Some question about Spring force and Deformation

[Jenny_wui]

I have some basic question about spring force. The anchor position for spring is its equlibrium position. As the spring is stretched, when released, it is expected that it should come back to its equilibrim position. But I found when less force is applied, the new equilibrium position is a bit far from the original position of rest. The more force is applied, it comes closer to the original equilibrium position. Could anyone explain this behaviour with mathematics. For a certain amount force if I always want the spring to be back in its original equilibrium position, what do I need to do?
Thanks every body in advance.

 

[Thaakisfox]

well could you give a bit more detailed description of what you did exactly? ws the spring hanging, and moving vertically? or was it on a horizontal table?
if it was on a horizontal table then most probably since you applied less force the friction on the table slowed it down.
But share your experiment with a bit more detail, and then I could help more.

 

[alxm]

Well, the simplest model of the force of a spring is Hooke's law, that the force is proportional to the displacement (stretching) of the spring. Hooke's law is usually only true for small displacements. -Springs cannot be stretched to any length or compressed to any length, the begin to deform, etc. A Hooke's law spring will continue to oscillate forever (harmonic oscillator), since there's no friction. The simplest way to include friction is to create a 'damped oscillator', where you have a term that represents friction, air-resistance, or whatever losses you may have, as giving rise to a force proportional to velocity. A damped oscillator will also return to its original position.

So to describe what you're seeing, you'd need a more accurate description of how the force on the string changes with displacement, and a more accurate description of how the friction/damping acts on the spring. You could model this in many ways, perhaps doing an expansion of spring's force in higher powers of x (with corresponding spring constants), and the friction in higher powers of v (and friction terms).

If you then balance the forces, as one does in deriving the equations for the harmonic/damped oscillators, you get an ordinary differential equation. But unlike the simpler models, there likely isn't an analytical solution to it. It'd be a non-linear ODE. One of the characteristics of these is that they often have many different equilibrium points, in other words, depending on how the system starts out (and it may be extremely sensitive to this, which is part of chaos theory), it can converge to different stationary points. So it's not entirely surprising that it may return to different points if compressed and released at different distances.
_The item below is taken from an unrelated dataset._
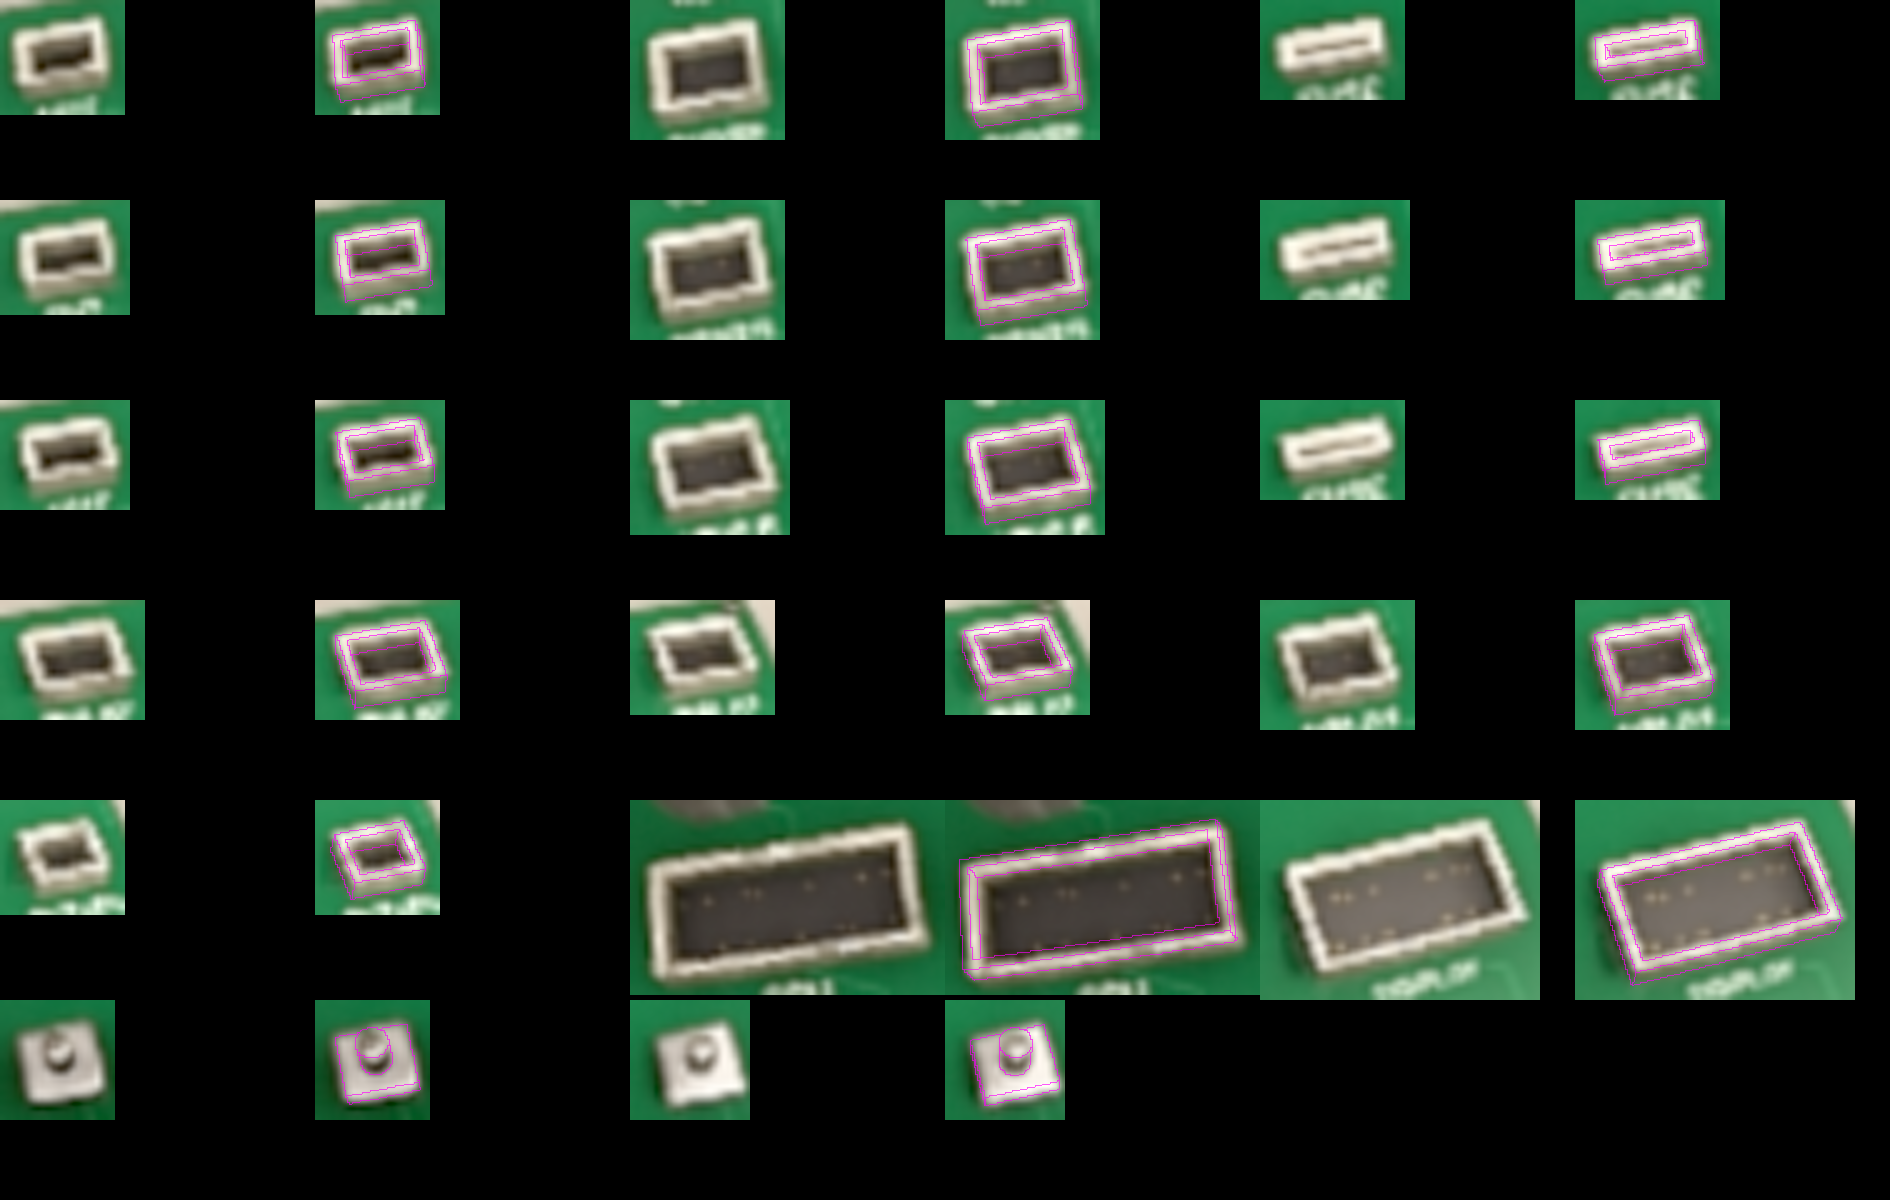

That's basically the best "mathematical" explanation I can give you, short of doing actual calculations. Basically, you've called our bluff. The reason why damped oscillators are taught in all the textbooks isn't because it's a great model of real-world springs, but because it's a model that happens to have a straightforward exact solution. But you see, as soon as you step off the path of neat idealizations and exactly-solvable models, even the simplest things can get quite complicated. Welcome to physics (and the forums)!

 

[Jenny_wui]

Thank you very much. Actually I am doing some programming in graphics. Here I have chosen some anchor point. As the distance from the anchor point increases, force increases and displacement takes place proportionately. But when in released position, it always stops a bit away from the anchor position. I am not doing any experiment. Just want to show something with programming. But I need to show that after release, it comes back to the original anchor position. How to fill in the gap? Could anyone suggest?